Problem: Understanding how coastlines and barrier islands are shaped and impacted by sea level rise, increased frequency of strong storms, and other natural and man-made factors, remains a vital undertaking in the scientific community. As we continue to populate coastal areas that are under threat of change in sea level, there is a pressing need to collect and examine data detailing how coastline and barrier islands have changed. Using high-density lidar point cloud data from multiple years, this project follows the methods and workflow outlined in the work ‘GIS-based Analysis of Coastal Lidar Time-Series’ by Hardin, Mitasova, Tateosian, and Overton, to identify spatial patterns through the examination of lidar time-series data for Cape Lookout of North Carolina.

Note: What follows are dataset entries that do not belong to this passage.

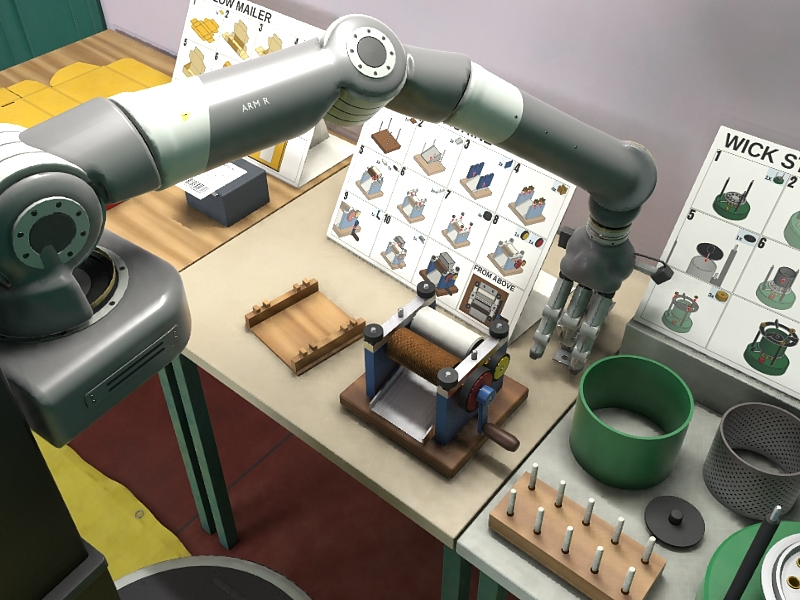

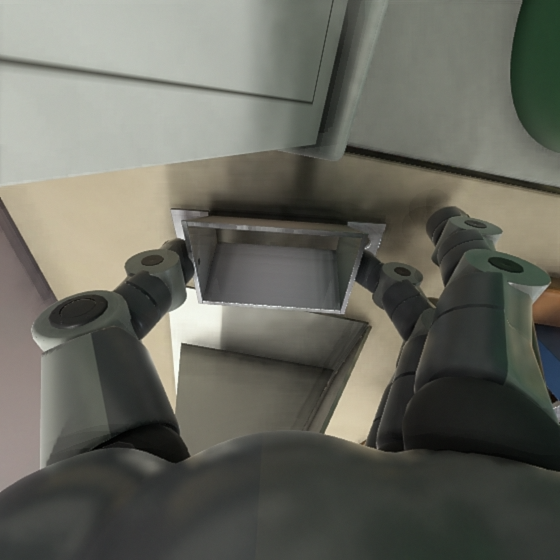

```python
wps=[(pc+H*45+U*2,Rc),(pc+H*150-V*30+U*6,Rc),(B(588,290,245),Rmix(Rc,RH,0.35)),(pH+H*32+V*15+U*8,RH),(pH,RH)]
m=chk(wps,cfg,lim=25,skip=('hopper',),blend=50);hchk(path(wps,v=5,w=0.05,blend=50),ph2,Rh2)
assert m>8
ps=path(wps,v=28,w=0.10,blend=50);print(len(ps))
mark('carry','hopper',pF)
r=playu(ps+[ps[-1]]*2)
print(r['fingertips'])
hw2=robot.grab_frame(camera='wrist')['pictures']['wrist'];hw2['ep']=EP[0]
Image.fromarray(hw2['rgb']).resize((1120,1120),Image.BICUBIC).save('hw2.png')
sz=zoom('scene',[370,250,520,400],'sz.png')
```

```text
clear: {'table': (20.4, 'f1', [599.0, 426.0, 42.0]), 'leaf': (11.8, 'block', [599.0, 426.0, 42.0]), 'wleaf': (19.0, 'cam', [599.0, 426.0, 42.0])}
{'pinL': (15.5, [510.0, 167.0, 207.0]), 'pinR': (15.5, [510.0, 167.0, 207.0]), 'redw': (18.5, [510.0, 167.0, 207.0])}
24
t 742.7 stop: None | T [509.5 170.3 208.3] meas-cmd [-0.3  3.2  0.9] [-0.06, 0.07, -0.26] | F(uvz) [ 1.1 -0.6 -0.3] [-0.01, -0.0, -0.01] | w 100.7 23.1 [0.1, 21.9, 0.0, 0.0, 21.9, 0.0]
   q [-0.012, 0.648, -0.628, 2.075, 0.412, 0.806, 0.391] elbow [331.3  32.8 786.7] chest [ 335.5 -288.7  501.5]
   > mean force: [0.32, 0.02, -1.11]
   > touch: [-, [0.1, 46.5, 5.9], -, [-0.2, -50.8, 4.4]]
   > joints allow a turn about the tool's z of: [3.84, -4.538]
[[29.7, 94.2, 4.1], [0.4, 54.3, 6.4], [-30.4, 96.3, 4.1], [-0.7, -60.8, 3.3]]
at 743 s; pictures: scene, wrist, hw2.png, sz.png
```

Analysis Procedures: To truly leverage the output of a Time Series analysis we wanted to examine the core and envelope surfaces, which bound terrain evolution within the study period. Put more simply, we want to view the areas of Cape Lookout that were constant throughout our study period alongside those which varied over time. The core surface is generated through the minimum elevation across the study period while the envelope represents the max elevation across the study period.

The first image in the results section below depicts the 3D visualization as well as a cross section view of the core and envelope. The 3D image depicts the core and envelope with z=3 to effectively display the surfaces. Another key piece of analysis relies on the 3D Visualization of Historic Shoreline Contour Lines.

The second image below was generated based on a historic shoreline feature dataset produced by the North Carolina Department of Environmental Quality (NCDEQ). These shoreline features include shoreline outside our study area, but they provide a far more detailed and clear view of how the lidar-based contour shorelines shifted from year to year. The NCDEQ line features are derived from lidar and orthophotos from 1998, 2004, 2009, 2010, 2012, and 2016. After filtering the features to the desired time range and general study area, we exported each year individually and displayed them in ArcScene using z-factor offsets spanning 0 to 500 and extrusion factors of 100. This process improves the ability for visual inspection of changing coastal features from a 2-dimensional overlay of contour shoreline features, and clearly delineates each year’s shoreline features from the rest.

Results:

3D View of Core and Envelope Surfaces
Cape Lookout, NC Historic Shoreline Contours in 3D

Reflection: The results of our work indicate there is a significant amount of change occurring on Cape Lookout over time, both in elevation and in shoreline position. We were able to capture the Eastern directional shift of Cape Lookout Shoals across our study period, as well as the increase in elevation values along the Southwest and Southeast-facing coastlines. Working with lidar data to study these changes in Cape Lookout provided an excellent opportunity to explore how lidar and remotely sensed data can be processed and leveraged. This knowledge and use of lidar is not limited to coastal areas either. For example, it can be used to study mountain range elevation change, generate 3D models of real-world objects like buildings, or even map and model archeological sites.